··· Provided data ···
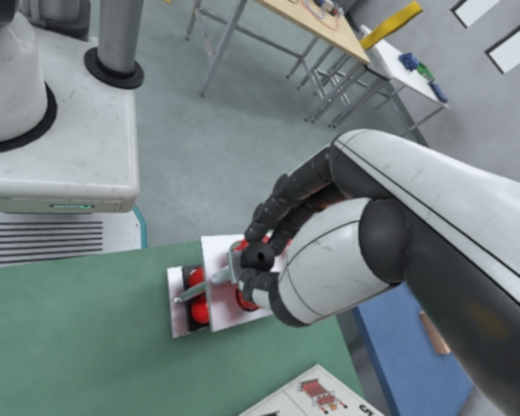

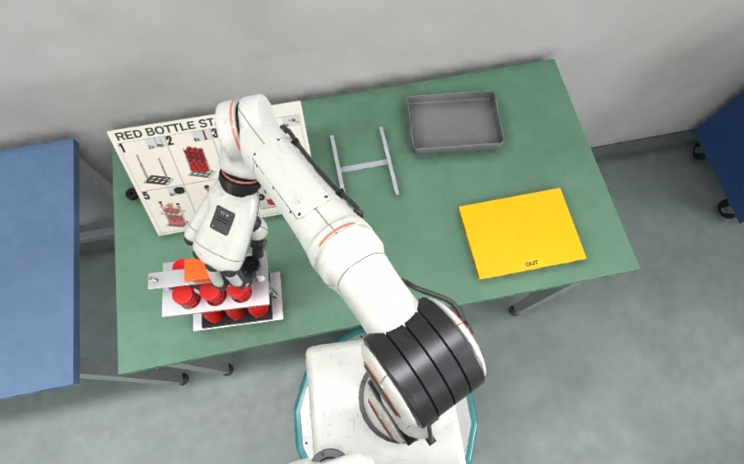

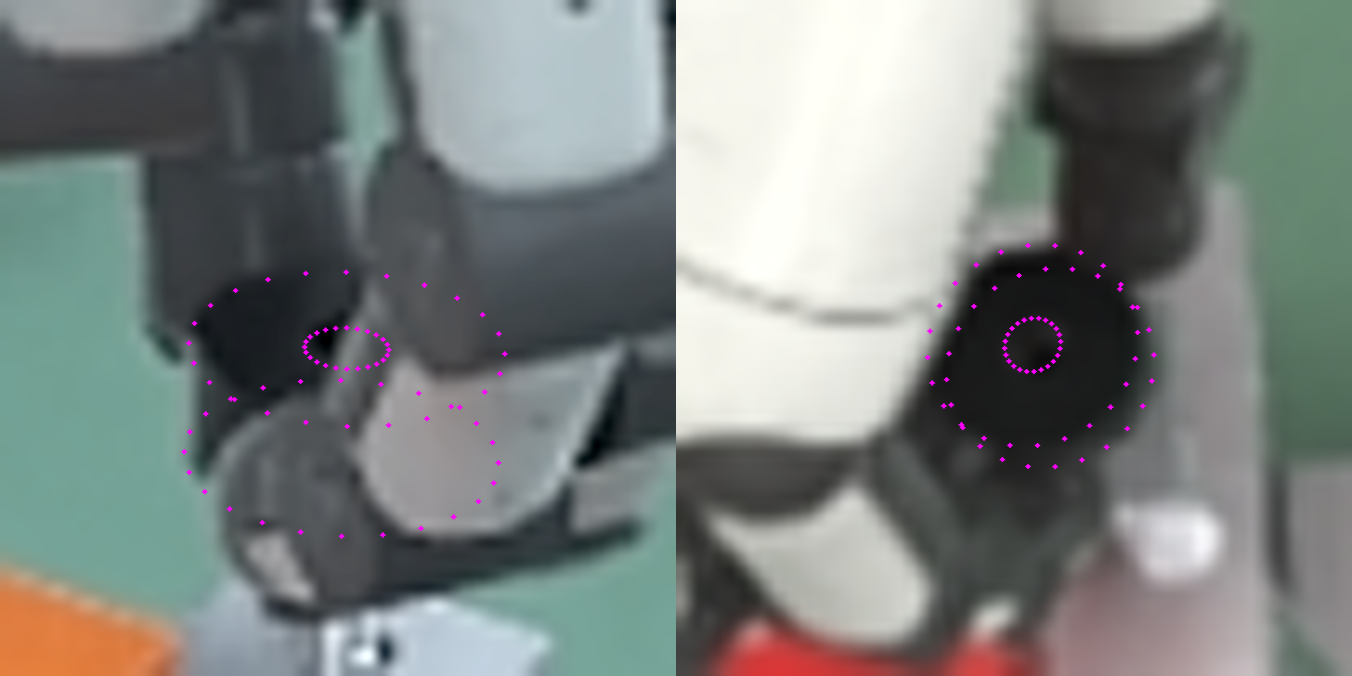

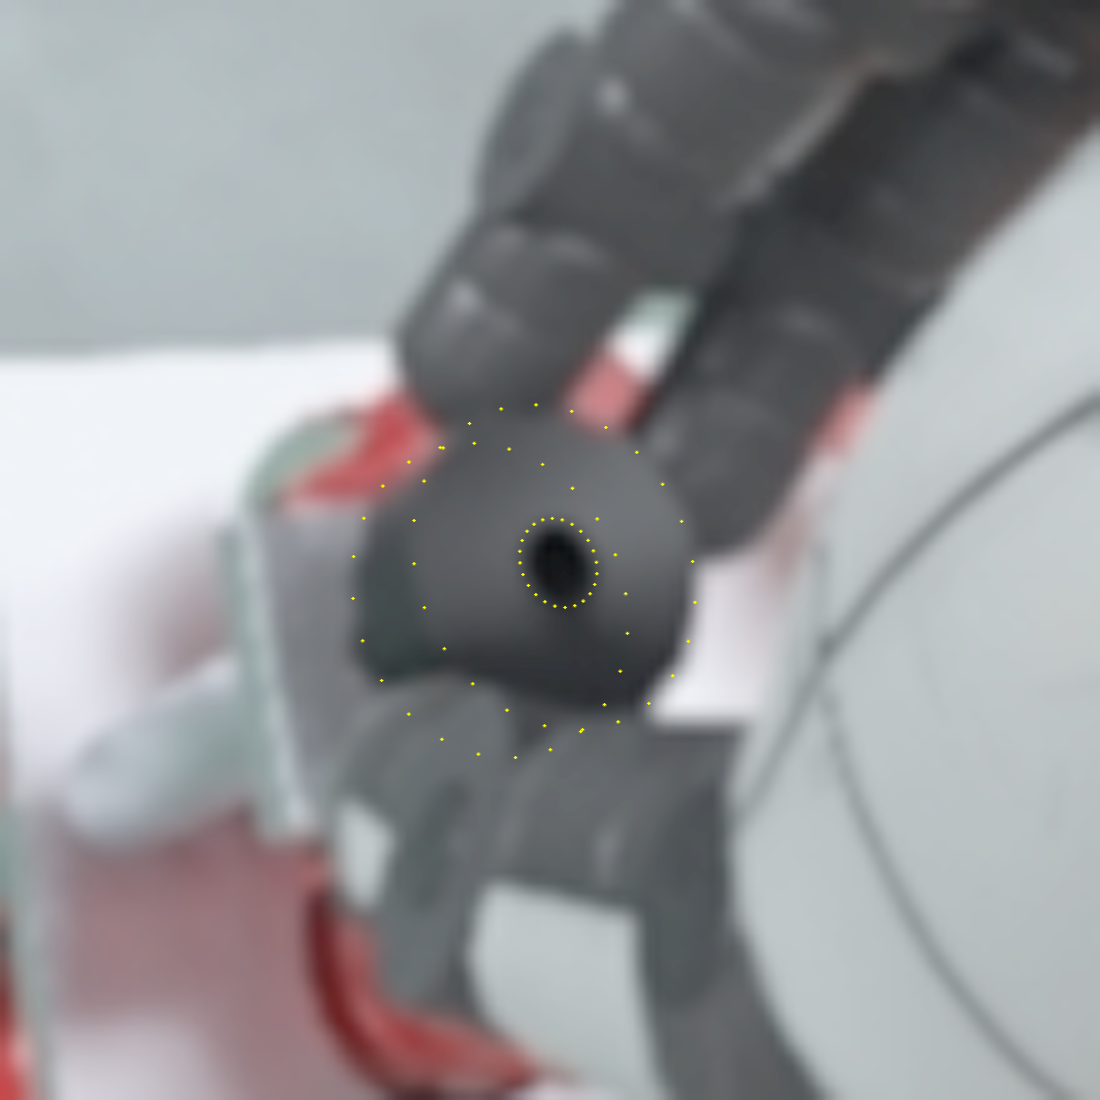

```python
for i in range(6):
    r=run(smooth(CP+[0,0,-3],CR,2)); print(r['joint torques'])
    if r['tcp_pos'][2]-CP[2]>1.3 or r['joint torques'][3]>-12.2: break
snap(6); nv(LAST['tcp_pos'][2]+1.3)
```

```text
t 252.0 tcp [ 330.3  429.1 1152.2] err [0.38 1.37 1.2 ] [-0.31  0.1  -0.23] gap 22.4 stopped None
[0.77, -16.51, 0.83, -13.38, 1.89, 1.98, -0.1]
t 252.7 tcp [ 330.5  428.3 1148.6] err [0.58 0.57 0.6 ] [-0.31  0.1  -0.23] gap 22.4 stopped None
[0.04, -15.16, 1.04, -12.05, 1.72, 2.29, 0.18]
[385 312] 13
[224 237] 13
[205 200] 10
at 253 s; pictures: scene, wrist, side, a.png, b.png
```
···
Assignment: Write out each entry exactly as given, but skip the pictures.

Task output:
```python
for i in range(6):
    r=run(smooth(CP+[0,0,-3],CR,2)); print(r['joint torques'])
    if r['tcp_pos'][2]-CP[2]>1.3 or r['joint torques'][3]>-12.2: break
snap(6); nv(LAST['tcp_pos'][2]+1.3)
```

```text
t 252.0 tcp [ 330.3  429.1 1152.2] err [0.38 1.37 1.2 ] [-0.31  0.1  -0.23] gap 22.4 stopped None
[0.77, -16.51, 0.83, -13.38, 1.89, 1.98, -0.1]
t 252.7 tcp [ 330.5  428.3 1148.6] err [0.58 0.57 0.6 ] [-0.31  0.1  -0.23] gap 22.4 stopped None
[0.04, -15.16, 1.04, -12.05, 1.72, 2.29, 0.18]
[385 312] 13
[224 237] 13
[205 200] 10
at 253 s; pictures: scene, wrist, side, a.png, b.png
```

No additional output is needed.